Ziyao Guo, Kaipeng Zhang, Michael Qizhe Shieh

2025-03-21

Improving Autoregressive Image Generation through Coarse-to-Fine Token
  Prediction

Summary

This paper is about improving the way AI creates images by making it easier to predict the small details that make up the picture.

What's the problem?

AI image generators struggle to create high-quality images because they have trouble with the fine details, especially when using large amounts of data.

What's the solution?

The researchers developed a method where the AI first predicts the general outline of the image and then fills in the details. It's like sketching a picture before adding the colors.

Why it matters?

This work matters because it can lead to AI that generates more realistic and detailed images, faster than before.

Abstract

Autoregressive models have shown remarkable success in image generation by adapting sequential prediction techniques from language modeling. However, applying these approaches to images requires discretizing continuous pixel data through vector quantization methods like VQ-VAE. To alleviate the quantization errors that existed in VQ-VAE, recent works tend to use larger codebooks. However, this will accordingly expand vocabulary size, complicating the autoregressive modeling task. This paper aims to find a way to enjoy the benefits of large codebooks without making autoregressive modeling more difficult. Through empirical investigation, we discover that tokens with similar codeword representations produce similar effects on the final generated image, revealing significant redundancy in large codebooks. Based on this insight, we propose to predict tokens from coarse to fine (CTF), realized by assigning the same coarse label for similar tokens.

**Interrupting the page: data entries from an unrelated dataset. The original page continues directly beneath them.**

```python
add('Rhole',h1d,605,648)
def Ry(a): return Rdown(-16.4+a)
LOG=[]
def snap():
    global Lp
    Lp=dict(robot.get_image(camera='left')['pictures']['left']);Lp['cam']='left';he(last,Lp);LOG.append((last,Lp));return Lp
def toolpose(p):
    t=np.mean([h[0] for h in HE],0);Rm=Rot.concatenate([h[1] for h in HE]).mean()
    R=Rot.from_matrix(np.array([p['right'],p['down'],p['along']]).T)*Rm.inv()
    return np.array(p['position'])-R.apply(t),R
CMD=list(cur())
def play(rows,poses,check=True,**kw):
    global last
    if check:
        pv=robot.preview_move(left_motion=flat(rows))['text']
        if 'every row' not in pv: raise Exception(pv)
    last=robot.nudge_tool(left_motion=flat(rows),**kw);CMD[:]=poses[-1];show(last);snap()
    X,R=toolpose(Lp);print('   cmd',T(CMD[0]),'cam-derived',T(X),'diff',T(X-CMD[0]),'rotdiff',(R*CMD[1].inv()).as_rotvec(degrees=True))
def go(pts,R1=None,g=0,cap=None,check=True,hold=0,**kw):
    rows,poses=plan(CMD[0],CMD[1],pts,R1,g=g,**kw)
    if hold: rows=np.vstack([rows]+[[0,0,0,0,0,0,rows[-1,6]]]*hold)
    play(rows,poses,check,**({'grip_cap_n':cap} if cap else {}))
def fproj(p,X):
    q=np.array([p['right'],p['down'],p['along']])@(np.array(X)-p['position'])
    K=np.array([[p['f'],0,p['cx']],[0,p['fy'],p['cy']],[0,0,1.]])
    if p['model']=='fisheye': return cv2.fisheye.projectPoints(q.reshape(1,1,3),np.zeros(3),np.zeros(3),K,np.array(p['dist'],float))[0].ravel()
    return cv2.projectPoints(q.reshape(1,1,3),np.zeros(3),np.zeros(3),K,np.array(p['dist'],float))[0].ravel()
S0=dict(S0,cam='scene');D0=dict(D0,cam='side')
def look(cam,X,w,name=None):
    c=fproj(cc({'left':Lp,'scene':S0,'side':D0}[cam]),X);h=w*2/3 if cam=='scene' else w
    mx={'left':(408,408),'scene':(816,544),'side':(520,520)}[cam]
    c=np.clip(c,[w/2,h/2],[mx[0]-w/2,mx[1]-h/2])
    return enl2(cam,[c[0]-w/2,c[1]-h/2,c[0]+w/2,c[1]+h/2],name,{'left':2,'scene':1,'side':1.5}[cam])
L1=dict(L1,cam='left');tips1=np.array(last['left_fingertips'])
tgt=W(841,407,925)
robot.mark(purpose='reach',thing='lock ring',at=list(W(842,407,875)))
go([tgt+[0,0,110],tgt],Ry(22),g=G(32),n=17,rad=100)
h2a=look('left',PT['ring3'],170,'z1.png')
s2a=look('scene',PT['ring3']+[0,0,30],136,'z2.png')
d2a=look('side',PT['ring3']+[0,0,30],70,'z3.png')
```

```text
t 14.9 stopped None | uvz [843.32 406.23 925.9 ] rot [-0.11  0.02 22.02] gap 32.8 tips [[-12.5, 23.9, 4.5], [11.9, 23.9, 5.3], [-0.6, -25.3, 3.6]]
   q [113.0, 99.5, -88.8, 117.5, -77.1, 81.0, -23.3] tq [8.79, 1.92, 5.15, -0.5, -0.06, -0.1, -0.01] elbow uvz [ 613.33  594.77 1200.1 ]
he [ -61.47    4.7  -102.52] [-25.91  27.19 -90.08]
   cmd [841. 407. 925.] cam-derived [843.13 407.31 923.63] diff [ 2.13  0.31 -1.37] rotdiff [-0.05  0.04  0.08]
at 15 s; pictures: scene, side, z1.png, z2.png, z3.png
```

Our framework consists of two stages: (1) an autoregressive model that sequentially predicts coarse labels for each token in the sequence, and (2) an auxiliary model that simultaneously predicts fine-grained labels for all tokens conditioned on their coarse labels. Experiments on ImageNet demonstrate our method's superior performance, achieving an average improvement of 59 points in Inception Score compared to baselines. Notably, despite adding an inference step, our approach achieves faster sampling speeds.